Désormais en liberté, Fujimori se prépare cependant à vivre un nouveau procès concernant le massacre de six personnes en 1992 à Pativilca, un village au nord de Lima, massacre pour lequel il risque jusqu’à 25 ans de prison. Les habitants de Pativilca avaient été assassinés par le commando Colina, groupe paramilitaire à l’origine d’une cinquantaine de morts et de disparitions entre 1991 et 1992. Depuis quelques temps, l’ancien président se montre très actif sur les réseaux sociaux et notamment sur Youtube où il poste des videos memorias (vidéos souvenirs) dans lesquelles il promet de rétablir la vérité en partageant sa version des évènements. Ces vidéos, qui cumulent des dizaines de milliers de vues, présentent les forces de l’ordre comme des “héros de la pacification” et Fujimori en “sauveur” dans un temps de crise économique et de grande insécurité pour le pays.

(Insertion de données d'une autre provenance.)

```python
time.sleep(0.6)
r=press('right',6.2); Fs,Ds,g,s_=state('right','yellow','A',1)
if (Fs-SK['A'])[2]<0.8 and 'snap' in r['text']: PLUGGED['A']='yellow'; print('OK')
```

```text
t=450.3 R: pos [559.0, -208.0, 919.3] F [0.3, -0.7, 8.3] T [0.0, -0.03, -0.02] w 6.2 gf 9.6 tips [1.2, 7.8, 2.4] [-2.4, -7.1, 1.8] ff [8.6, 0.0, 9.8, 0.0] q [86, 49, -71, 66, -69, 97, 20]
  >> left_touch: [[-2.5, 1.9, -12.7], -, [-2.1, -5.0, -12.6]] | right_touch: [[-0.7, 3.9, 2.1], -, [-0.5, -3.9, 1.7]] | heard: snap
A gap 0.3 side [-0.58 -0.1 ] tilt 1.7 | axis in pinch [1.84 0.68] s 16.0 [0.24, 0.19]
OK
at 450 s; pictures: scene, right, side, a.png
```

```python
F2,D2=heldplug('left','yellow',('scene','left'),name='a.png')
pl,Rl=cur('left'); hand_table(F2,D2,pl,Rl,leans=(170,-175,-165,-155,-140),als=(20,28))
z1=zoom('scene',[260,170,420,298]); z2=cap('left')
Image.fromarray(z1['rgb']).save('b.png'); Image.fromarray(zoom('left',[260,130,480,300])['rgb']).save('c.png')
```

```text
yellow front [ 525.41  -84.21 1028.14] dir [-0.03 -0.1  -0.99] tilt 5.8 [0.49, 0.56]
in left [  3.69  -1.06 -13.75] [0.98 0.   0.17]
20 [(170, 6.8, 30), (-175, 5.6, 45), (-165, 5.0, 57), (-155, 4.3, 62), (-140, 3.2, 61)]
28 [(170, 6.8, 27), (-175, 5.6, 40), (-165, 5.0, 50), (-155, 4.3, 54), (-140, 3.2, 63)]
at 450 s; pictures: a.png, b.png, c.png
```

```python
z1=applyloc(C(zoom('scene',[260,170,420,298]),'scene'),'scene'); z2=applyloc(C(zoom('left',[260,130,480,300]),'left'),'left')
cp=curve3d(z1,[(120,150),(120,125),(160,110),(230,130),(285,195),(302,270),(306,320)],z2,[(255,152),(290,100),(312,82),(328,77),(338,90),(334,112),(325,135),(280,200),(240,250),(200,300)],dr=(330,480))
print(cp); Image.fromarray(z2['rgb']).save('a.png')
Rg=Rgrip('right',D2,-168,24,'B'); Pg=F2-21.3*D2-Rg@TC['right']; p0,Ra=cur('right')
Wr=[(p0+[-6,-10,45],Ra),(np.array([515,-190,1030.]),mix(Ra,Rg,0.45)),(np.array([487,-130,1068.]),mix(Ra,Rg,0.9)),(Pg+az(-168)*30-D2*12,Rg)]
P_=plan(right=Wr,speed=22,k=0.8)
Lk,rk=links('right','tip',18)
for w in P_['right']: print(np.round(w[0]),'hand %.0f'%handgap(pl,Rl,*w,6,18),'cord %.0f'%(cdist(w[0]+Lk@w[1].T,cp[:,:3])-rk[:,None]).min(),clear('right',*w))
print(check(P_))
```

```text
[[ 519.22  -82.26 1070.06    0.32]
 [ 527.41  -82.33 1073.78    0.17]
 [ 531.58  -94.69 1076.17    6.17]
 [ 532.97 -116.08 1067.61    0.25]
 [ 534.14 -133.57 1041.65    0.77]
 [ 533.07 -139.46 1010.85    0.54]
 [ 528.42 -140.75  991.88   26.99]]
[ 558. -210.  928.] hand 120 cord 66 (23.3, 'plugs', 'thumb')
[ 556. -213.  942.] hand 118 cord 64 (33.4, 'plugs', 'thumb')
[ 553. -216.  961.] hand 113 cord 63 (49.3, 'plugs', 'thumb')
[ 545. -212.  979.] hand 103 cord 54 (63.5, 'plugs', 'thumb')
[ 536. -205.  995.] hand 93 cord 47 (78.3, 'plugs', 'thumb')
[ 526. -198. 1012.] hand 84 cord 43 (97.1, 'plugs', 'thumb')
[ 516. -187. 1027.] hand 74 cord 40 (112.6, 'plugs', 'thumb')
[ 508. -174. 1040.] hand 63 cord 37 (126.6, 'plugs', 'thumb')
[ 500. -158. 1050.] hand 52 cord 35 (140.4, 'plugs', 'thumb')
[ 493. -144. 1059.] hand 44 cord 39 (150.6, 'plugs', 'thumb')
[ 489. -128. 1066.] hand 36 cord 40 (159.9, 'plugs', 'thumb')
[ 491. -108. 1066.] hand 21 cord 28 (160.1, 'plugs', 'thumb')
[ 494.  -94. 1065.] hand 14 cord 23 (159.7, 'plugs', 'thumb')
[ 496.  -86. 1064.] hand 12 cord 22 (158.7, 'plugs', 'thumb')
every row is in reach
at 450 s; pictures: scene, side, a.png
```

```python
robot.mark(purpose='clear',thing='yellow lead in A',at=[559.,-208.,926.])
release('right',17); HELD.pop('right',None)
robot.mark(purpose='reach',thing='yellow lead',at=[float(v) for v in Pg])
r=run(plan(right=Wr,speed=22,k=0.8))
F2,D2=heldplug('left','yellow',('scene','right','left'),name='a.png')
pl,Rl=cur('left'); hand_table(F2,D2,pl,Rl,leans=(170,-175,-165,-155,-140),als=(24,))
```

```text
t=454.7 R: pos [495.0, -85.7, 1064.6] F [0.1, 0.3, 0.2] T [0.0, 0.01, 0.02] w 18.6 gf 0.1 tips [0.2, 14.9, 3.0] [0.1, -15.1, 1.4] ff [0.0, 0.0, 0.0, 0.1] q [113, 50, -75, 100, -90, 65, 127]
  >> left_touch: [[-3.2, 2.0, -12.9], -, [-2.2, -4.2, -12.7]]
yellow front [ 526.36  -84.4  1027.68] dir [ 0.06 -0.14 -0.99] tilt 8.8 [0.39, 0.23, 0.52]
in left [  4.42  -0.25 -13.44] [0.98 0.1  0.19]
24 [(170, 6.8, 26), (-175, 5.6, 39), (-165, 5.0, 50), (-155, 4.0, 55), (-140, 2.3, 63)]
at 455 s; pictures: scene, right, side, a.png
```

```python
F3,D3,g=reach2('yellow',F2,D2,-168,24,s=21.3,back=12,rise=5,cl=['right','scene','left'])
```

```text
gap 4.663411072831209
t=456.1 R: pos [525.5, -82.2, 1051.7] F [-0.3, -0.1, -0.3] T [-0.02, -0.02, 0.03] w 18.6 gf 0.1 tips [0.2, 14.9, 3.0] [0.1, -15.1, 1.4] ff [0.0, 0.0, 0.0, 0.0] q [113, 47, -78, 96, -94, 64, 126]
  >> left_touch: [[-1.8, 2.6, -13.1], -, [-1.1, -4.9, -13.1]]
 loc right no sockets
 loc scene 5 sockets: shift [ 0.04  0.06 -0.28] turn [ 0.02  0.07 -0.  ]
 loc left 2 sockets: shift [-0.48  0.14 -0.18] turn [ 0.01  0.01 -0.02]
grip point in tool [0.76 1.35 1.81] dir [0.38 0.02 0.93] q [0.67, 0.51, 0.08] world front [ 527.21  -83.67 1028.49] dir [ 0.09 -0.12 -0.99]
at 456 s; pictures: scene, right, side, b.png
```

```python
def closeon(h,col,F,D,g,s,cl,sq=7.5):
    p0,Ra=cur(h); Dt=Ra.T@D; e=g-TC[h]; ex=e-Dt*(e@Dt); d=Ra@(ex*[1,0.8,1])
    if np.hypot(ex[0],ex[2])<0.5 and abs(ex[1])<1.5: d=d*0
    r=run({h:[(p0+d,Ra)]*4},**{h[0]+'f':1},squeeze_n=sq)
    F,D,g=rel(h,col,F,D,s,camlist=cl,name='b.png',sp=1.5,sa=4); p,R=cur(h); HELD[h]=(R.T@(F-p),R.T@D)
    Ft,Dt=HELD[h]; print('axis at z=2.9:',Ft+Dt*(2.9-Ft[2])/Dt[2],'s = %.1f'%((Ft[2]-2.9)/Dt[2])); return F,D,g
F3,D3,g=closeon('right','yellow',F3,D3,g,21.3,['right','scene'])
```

Alors qu’une partie de la droite espère encore son retour aux devants de la scène politique, d’autres dénoncent cette “vision négationniste de l’histoire” portée par Fujimori. Ce dernier, en plus du cas Pativilca, est aussi au coeur de cinq autres procédures judiciaires dont une enquête sur les stérilisations forcées de femmes indigènes durant la période à laquelle il était au pouvoir, enquête que ses partisans tentent d’interrompre avec leur projet de “loi d’impunité”. Cette loi vise à faire en sorte que personne ne puisse être condamné pour des actes antérieurs au 1er juillet 2002, jour d’entrée en vigueur du traité de Rome qui a permis la création de la Cour pénale internationale.